Clinical studies have supported preclinical findings in rodents of high ratios of tumor tracer uptake to normal lymph node uptake, which suggested that FDG might permit detection of lymph node metastases. It was noted that when FDG was injected subcutaneously, there was intense
tracer uptake in the lymph nodes proximal to the injection site (49). In a preliminary study, Wahl et al. were able to correctly characterize 8 of 9 axillae with FDG-PET in the preoperative setting using tracer injection in the arm opposite to the side of the tumor (50). No false-positive findings occurred, but there was one false-negative result.

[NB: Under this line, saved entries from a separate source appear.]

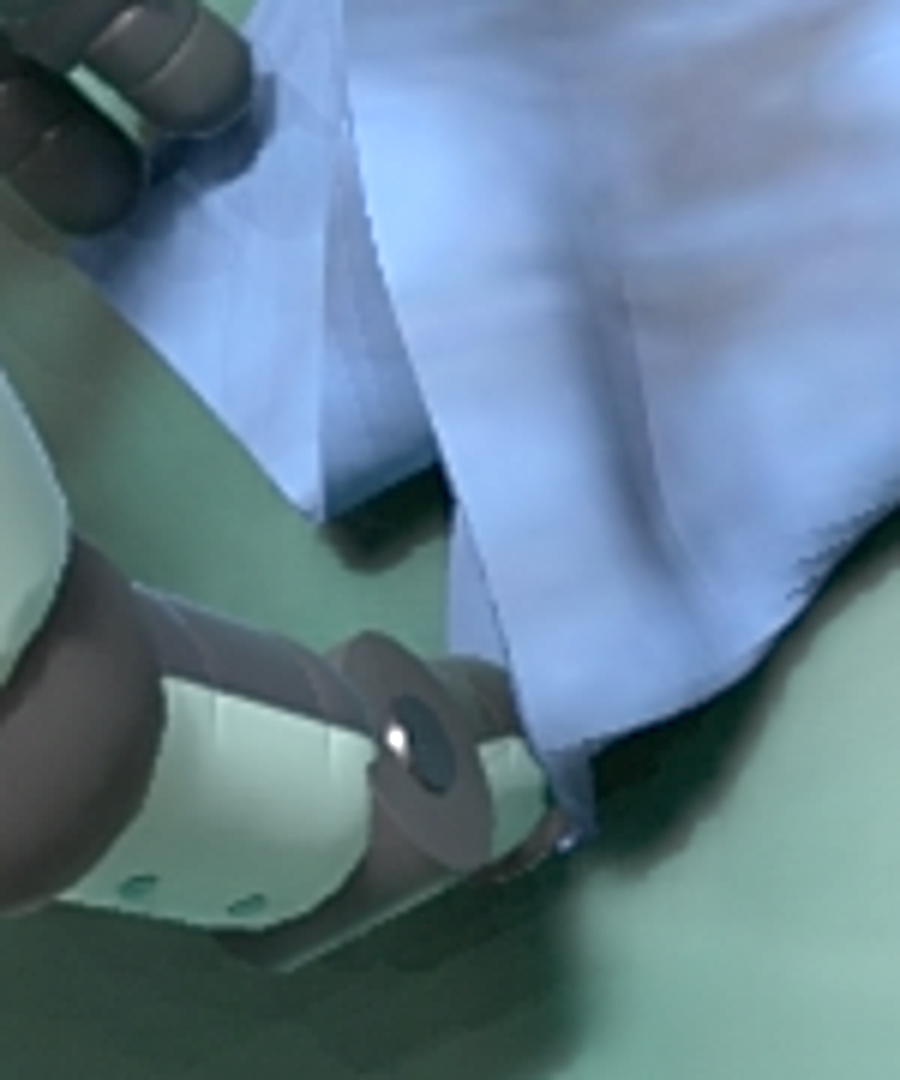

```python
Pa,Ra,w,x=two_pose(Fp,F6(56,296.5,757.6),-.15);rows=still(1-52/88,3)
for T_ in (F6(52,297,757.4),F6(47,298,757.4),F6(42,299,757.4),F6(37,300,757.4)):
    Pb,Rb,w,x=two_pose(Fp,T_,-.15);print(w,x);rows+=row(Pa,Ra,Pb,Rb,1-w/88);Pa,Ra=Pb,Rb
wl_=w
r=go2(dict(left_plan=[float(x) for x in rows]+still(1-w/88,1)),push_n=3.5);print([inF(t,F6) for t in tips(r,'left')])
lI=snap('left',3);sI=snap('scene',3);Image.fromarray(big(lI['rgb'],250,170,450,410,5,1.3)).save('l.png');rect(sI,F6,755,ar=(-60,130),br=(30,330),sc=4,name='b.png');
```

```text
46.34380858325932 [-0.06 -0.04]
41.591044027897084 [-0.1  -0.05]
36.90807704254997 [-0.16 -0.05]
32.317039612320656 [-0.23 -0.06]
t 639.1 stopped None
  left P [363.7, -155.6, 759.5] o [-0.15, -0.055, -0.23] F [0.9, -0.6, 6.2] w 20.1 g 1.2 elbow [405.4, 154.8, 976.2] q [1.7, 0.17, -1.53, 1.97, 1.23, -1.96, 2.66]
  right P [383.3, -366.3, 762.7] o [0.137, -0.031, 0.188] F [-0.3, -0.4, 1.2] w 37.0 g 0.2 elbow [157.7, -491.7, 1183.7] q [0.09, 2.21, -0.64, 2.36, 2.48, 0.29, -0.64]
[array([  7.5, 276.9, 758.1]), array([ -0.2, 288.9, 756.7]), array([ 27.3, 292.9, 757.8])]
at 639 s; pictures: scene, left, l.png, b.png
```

Several other reports of imaging axillary nodal metastases from breast cancer with PET have now appeared. In a report by Tse, using the whole-body PET technique, 11 of 14 axillae were accurately characterized as to the presence or absence of metastases (51). In 5 cases, there was uptake of FDG in the axillary nodal region, and in each instance there was tumor involvement of the axilla. In a prospective study of 20 patients with newly diagnosed breast cancer who underwent axillary lymph node dissections following PET scans, 9 of 10 patients with nodal metastases were correctly diagnosed, while 10 of 10 disease-free axillae did not show increased uptake (52).

Figure 45.1 shows a whole-body FDG-PET scan in a patient with a primary left breast cancer and palpable axillary lymph nodes. The PET scan confirms FDG uptake in the primary tumor and axillary metastases and also demonstrates high axillary and supraclavicular lymph node metastases, which were not clinically apparent. Figure 45.2 demonstrates the potential usefulness of fused PET-CT images for anatomic localization of focal uptake in the axillary or chest wall region.